“México,1978-Resistencia,
2009”, dice al final el cuento “Semper fidelis”, del libro 9 historias de amor (Ediciones B, Buenos Aires, 2009), del
argentino Mempo Giardinelli. Otros relatos de ese mismo libro son fechados de
manera similar: “Resistencia-Charlottesville, 2006-2009”; “Resistencia,
1972-2008”; “Buenos Aires, 1975-México, 1982”; “Panamá, 1997-Paso de la Patria,
2003”. Tomo como pretexto la extraña citación de aquel libro para pensar en el
texto intermitente, ése que los escritores van trabajando de un lugar y un
tiempo a otros, como caracoles que con lentitud llevan encima no su casa, pero
sí sus cuartillas mientras la necesidad los obliga a desplazarse.
Es
una fortuna, ya lo dije en otro momento, tener un nicho plácido para escribir y
una tranquilidad basada sobre todo en la abolición del estrés que suelen
generar los innumerables apremios materiales. Cuando un escritor tiene
resueltas sus necesidades y construye un ámbito impermeable a los sobresaltos de
la vida cotidiana, puede quizá jalar el hilo de su creatividad para que de
golpe se venga toda la madeja.

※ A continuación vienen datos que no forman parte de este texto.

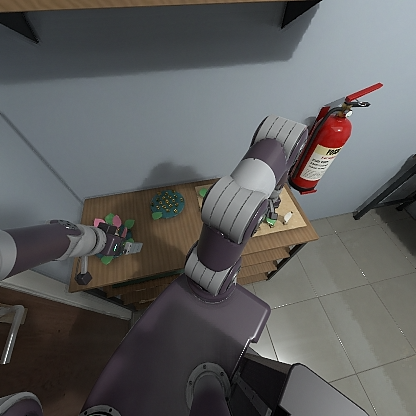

Pero ni en tales condiciones es seguro que los
textos broten como manantial; siempre hay frenones, dudas, la vacilación propia
del trabajo artístico en el hipotético caso de que vaya creciendo con una
visión autocrítica.
Si
eso pasa en condiciones ventajosas, es peor cuando el escritor es acosado por
penurias económicas o viaja mucho y vende su fuerza de trabajo intelectual aquí
y allá; en esa circunstancia el texto se pone más rejego y sale, si sale,
intermitentemente, a pedazos, como edredón de casa pobre.
Sé,
porque lo he vivido, que hay ciertos textos que no se dejan cocer a la primera,
que se ablandan poco a poco y con la llama muy bajita. Por eso cuando los
fechamos acostumbramos escribir, digamos, “Torreón, 1993-2005”. No quiere decir
que uno se haya tardado doce años en freír siete cuartillas, sino que
comenzamos y suspendimos y recomenzamos y resuspendimos y seguimos corrigiendo
y escribiendo a brincos, cada que había tiempo o cada que uno fue reencontrando
los borradores en el archivo de madera o digital. Mi experiencia más
significativa en este sentido se dio con la novela Parábola del moribundo, cuyo primer borrador salió entre 1998 y
1999, más o menos, y que revisité intermitentemente durante una década.
Recuerdo que cada dos años le aplicaba una despiojadita, pero nunca me dejaba
satisfecho. Decidí “terminarla” en el 99, la mandé a un concurso y tuvo el
atrevimiento de ganar. Lo mejor de aquel logro fue que me permitió no releerla
más, alejarla para siempre de mi vista.
Todo
esto nos permite vislumbrar que ciertos textos —libros enteros— son el
resultado de rodeos, de pausas, de
titubeos y tropiezos. Unas veces se da esto por exceso de chamba alimenticia,
otras por problemas familiares, otras por desavenencias entre el texto y el
autor, otras por todo eso junto, el caso es que muchas obras, aunque se
presenten de manera compacta, provienen de la tortura sisífica de regresar una
y otra vez sobre los mismos pasos, siempre con la roca de palabras sobre el
lomo.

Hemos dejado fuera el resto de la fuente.